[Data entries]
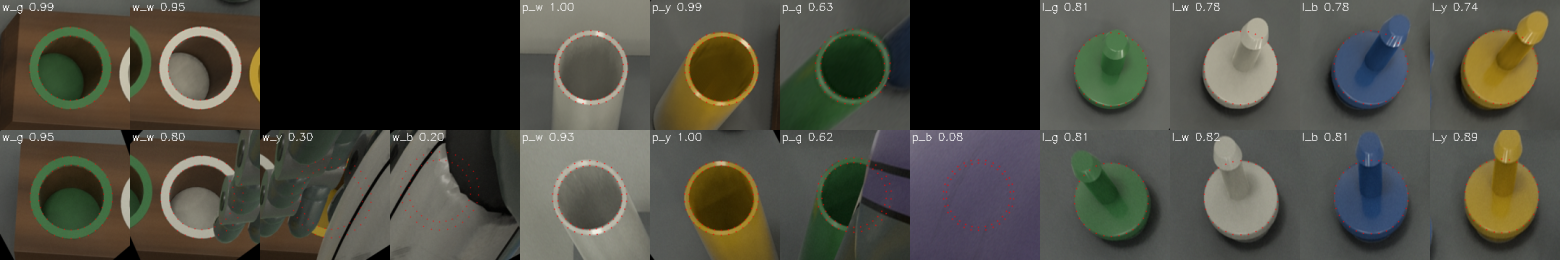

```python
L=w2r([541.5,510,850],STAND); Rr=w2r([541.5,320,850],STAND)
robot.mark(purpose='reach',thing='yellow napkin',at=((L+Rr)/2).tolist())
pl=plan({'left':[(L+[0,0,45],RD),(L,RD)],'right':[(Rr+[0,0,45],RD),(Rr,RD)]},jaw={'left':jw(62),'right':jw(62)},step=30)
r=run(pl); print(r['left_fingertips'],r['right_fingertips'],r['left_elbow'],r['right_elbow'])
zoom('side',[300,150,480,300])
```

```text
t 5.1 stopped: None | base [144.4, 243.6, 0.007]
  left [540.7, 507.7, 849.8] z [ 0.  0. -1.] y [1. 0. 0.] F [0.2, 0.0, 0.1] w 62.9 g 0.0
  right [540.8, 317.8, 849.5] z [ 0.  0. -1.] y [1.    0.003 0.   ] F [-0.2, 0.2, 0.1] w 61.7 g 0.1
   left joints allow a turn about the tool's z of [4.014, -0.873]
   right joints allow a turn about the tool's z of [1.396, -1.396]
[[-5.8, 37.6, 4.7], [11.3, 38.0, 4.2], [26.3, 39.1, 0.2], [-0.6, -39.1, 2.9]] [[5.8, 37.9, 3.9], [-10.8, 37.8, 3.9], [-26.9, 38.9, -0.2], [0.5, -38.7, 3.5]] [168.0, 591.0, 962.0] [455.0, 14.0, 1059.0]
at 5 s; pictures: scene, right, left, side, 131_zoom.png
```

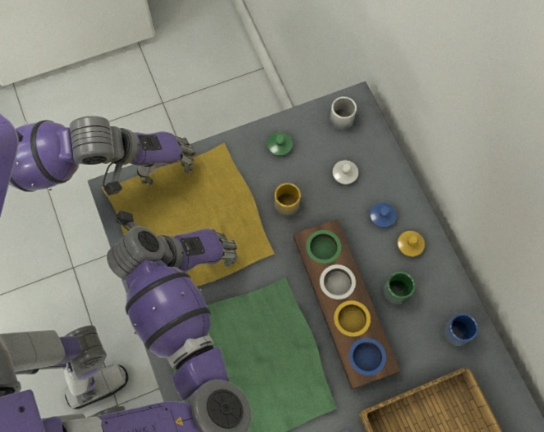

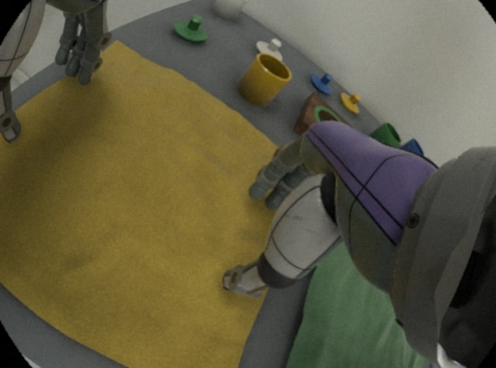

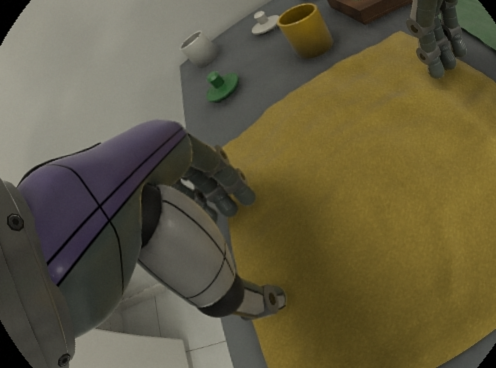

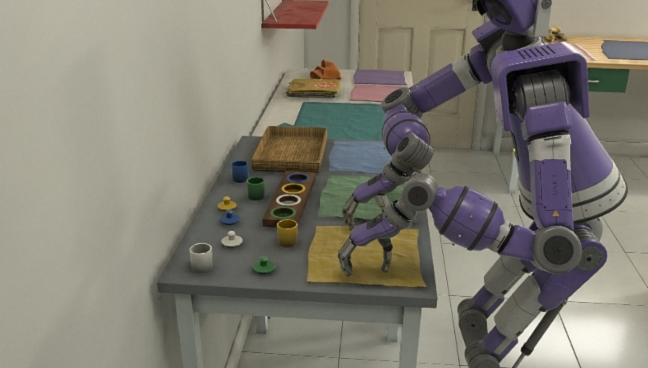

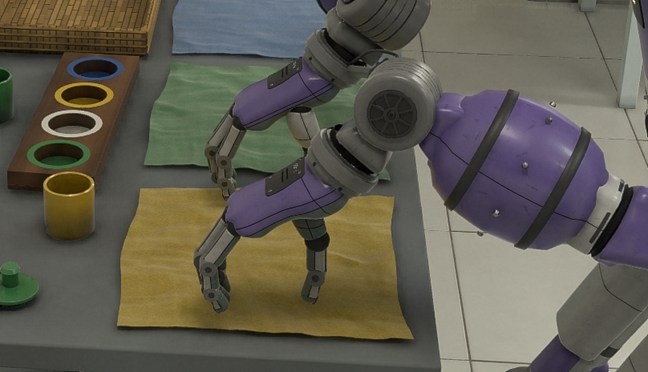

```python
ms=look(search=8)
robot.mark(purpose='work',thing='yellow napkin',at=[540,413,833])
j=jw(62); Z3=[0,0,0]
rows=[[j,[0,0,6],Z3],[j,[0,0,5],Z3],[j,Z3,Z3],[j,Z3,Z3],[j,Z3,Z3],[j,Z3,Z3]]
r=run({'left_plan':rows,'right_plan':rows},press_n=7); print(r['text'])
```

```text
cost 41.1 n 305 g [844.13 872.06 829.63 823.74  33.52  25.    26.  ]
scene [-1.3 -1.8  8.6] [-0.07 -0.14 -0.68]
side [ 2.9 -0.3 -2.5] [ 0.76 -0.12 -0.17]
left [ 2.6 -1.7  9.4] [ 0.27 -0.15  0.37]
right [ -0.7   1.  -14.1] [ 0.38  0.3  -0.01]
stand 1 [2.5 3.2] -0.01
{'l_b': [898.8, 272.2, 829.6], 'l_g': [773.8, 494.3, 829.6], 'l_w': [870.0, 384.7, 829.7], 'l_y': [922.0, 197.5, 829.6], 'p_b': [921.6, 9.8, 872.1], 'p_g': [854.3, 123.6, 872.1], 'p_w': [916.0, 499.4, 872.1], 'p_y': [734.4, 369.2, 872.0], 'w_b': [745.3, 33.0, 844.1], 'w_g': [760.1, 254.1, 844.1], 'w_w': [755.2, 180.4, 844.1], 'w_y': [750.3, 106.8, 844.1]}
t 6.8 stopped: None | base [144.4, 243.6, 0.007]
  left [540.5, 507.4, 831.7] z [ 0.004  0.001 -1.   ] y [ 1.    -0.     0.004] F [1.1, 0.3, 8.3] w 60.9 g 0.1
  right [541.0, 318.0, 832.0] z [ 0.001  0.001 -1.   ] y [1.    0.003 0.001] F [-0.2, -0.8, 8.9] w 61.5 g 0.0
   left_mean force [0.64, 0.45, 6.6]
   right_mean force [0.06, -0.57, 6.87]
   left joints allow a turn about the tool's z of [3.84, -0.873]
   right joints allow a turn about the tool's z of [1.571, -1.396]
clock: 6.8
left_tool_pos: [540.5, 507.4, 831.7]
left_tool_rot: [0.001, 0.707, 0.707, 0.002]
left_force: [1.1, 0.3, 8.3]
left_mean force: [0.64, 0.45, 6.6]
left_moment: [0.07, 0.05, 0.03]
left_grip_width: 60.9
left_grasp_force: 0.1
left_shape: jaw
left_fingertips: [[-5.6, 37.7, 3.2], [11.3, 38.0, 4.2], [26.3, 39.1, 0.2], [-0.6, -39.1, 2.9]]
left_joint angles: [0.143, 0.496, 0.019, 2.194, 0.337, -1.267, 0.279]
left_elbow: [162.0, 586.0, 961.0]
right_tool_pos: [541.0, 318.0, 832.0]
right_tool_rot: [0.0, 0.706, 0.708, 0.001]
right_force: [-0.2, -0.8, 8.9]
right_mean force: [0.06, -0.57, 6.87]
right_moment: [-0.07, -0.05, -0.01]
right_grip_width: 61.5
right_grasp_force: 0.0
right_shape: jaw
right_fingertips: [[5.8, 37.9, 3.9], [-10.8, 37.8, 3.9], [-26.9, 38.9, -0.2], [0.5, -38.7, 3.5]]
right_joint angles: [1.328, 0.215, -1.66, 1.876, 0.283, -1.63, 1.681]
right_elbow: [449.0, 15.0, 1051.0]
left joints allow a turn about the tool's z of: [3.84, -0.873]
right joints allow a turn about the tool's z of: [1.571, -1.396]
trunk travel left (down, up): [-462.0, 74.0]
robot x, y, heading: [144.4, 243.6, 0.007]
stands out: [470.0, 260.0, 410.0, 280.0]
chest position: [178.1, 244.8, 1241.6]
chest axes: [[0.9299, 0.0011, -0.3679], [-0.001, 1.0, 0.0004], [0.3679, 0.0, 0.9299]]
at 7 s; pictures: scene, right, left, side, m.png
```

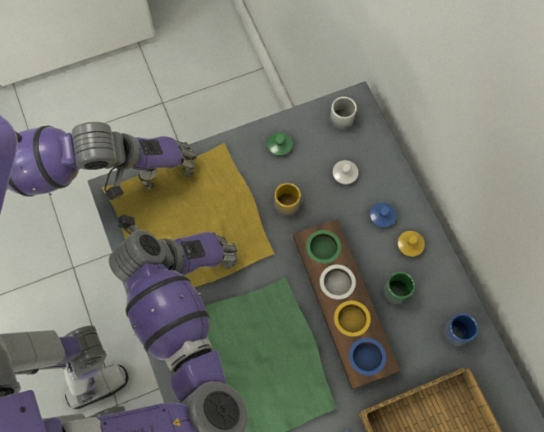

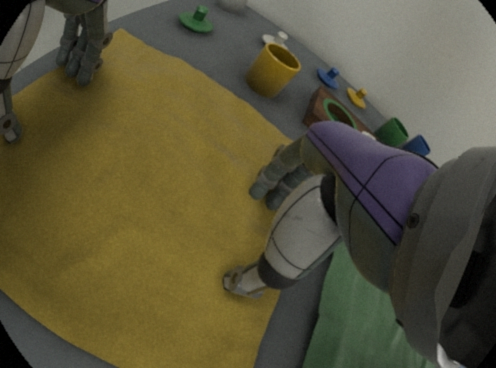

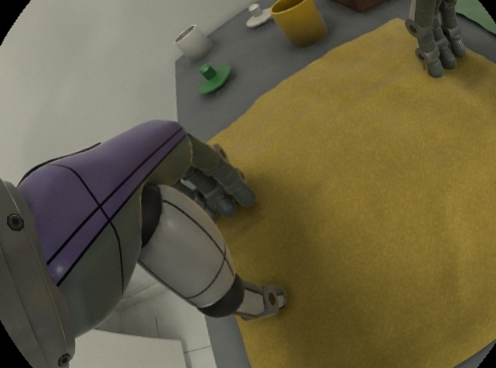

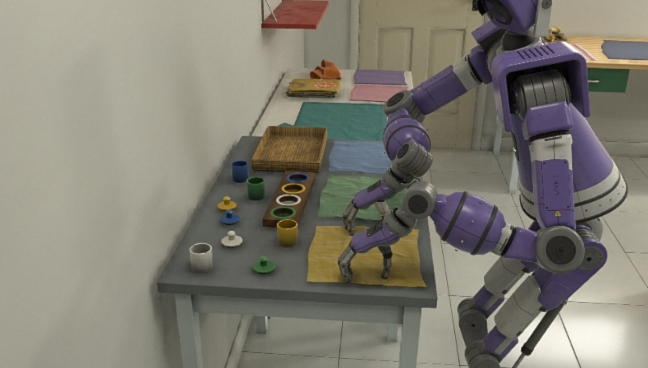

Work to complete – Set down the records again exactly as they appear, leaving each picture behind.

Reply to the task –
```python
L=w2r([541.5,510,850],STAND); Rr=w2r([541.5,320,850],STAND)
robot.mark(purpose='reach',thing='yellow napkin',at=((L+Rr)/2).tolist())
pl=plan({'left':[(L+[0,0,45],RD),(L,RD)],'right':[(Rr+[0,0,45],RD),(Rr,RD)]},jaw={'left':jw(62),'right':jw(62)},step=30)
r=run(pl); print(r['left_fingertips'],r['right_fingertips'],r['left_elbow'],r['right_elbow'])
zoom('side',[300,150,480,300])
```

```text
t 5.1 stopped: None | base [144.4, 243.6, 0.007]
  left [540.7, 507.7, 849.8] z [ 0.  0. -1.] y [1. 0. 0.] F [0.2, 0.0, 0.1] w 62.9 g 0.0
  right [540.8, 317.8, 849.5] z [ 0.  0. -1.] y [1.    0.003 0.   ] F [-0.2, 0.2, 0.1] w 61.7 g 0.1
   left joints allow a turn about the tool's z of [4.014, -0.873]
   right joints allow a turn about the tool's z of [1.396, -1.396]
[[-5.8, 37.6, 4.7], [11.3, 38.0, 4.2], [26.3, 39.1, 0.2], [-0.6, -39.1, 2.9]] [[5.8, 37.9, 3.9], [-10.8, 37.8, 3.9], [-26.9, 38.9, -0.2], [0.5, -38.7, 3.5]] [168.0, 591.0, 962.0] [455.0, 14.0, 1059.0]
at 5 s; pictures: scene, right, left, side, 131_zoom.png
```






```python
ms=look(search=8)
robot.mark(purpose='work',thing='yellow napkin',at=[540,413,833])
j=jw(62); Z3=[0,0,0]
rows=[[j,[0,0,6],Z3],[j,[0,0,5],Z3],[j,Z3,Z3],[j,Z3,Z3],[j,Z3,Z3],[j,Z3,Z3]]
r=run({'left_plan':rows,'right_plan':rows},press_n=7); print(r['text'])
```

```text
cost 41.1 n 305 g [844.13 872.06 829.63 823.74  33.52  25.    26.  ]
scene [-1.3 -1.8  8.6] [-0.07 -0.14 -0.68]
side [ 2.9 -0.3 -2.5] [ 0.76 -0.12 -0.17]
left [ 2.6 -1.7  9.4] [ 0.27 -0.15  0.37]
right [ -0.7   1.  -14.1] [ 0.38  0.3  -0.01]
stand 1 [2.5 3.2] -0.01
{'l_b': [898.8, 272.2, 829.6], 'l_g': [773.8, 494.3, 829.6], 'l_w': [870.0, 384.7, 829.7], 'l_y': [922.0, 197.5, 829.6], 'p_b': [921.6, 9.8, 872.1], 'p_g': [854.3, 123.6, 872.1], 'p_w': [916.0, 499.4, 872.1], 'p_y': [734.4, 369.2, 872.0], 'w_b': [745.3, 33.0, 844.1], 'w_g': [760.1, 254.1, 844.1], 'w_w': [755.2, 180.4, 844.1], 'w_y': [750.3, 106.8, 844.1]}
t 6.8 stopped: None | base [144.4, 243.6, 0.007]
  left [540.5, 507.4, 831.7] z [ 0.004  0.001 -1.   ] y [ 1.    -0.     0.004] F [1.1, 0.3, 8.3] w 60.9 g 0.1
  right [541.0, 318.0, 832.0] z [ 0.001  0.001 -1.   ] y [1.    0.003 0.001] F [-0.2, -0.8, 8.9] w 61.5 g 0.0
   left_mean force [0.64, 0.45, 6.6]
   right_mean force [0.06, -0.57, 6.87]
   left joints allow a turn about the tool's z of [3.84, -0.873]
   right joints allow a turn about the tool's z of [1.571, -1.396]
clock: 6.8
left_tool_pos: [540.5, 507.4, 831.7]
left_tool_rot: [0.001, 0.707, 0.707, 0.002]
left_force: [1.1, 0.3, 8.3]
left_mean force: [0.64, 0.45, 6.6]
left_moment: [0.07, 0.05, 0.03]
left_grip_width: 60.9
left_grasp_force: 0.1
left_shape: jaw
left_fingertips: [[-5.6, 37.7, 3.2], [11.3, 38.0, 4.2], [26.3, 39.1, 0.2], [-0.6, -39.1, 2.9]]
left_joint angles: [0.143, 0.496, 0.019, 2.194, 0.337, -1.267, 0.279]
left_elbow: [162.0, 586.0, 961.0]
right_tool_pos: [541.0, 318.0, 832.0]
right_tool_rot: [0.0, 0.706, 0.708, 0.001]
right_force: [-0.2, -0.8, 8.9]
right_mean force: [0.06, -0.57, 6.87]
right_moment: [-0.07, -0.05, -0.01]
right_grip_width: 61.5
right_grasp_force: 0.0
right_shape: jaw
right_fingertips: [[5.8, 37.9, 3.9], [-10.8, 37.8, 3.9], [-26.9, 38.9, -0.2], [0.5, -38.7, 3.5]]
right_joint angles: [1.328, 0.215, -1.66, 1.876, 0.283, -1.63, 1.681]
right_elbow: [449.0, 15.0, 1051.0]
left joints allow a turn about the tool's z of: [3.84, -0.873]
right joints allow a turn about the tool's z of: [1.571, -1.396]
trunk travel left (down, up): [-462.0, 74.0]
robot x, y, heading: [144.4, 243.6, 0.007]
stands out: [470.0, 260.0, 410.0, 280.0]
chest position: [178.1, 244.8, 1241.6]
chest axes: [[0.9299, 0.0011, -0.3679], [-0.001, 1.0, 0.0004], [0.3679, 0.0, 0.9299]]
at 7 s; pictures: scene, right, left, side, m.png
```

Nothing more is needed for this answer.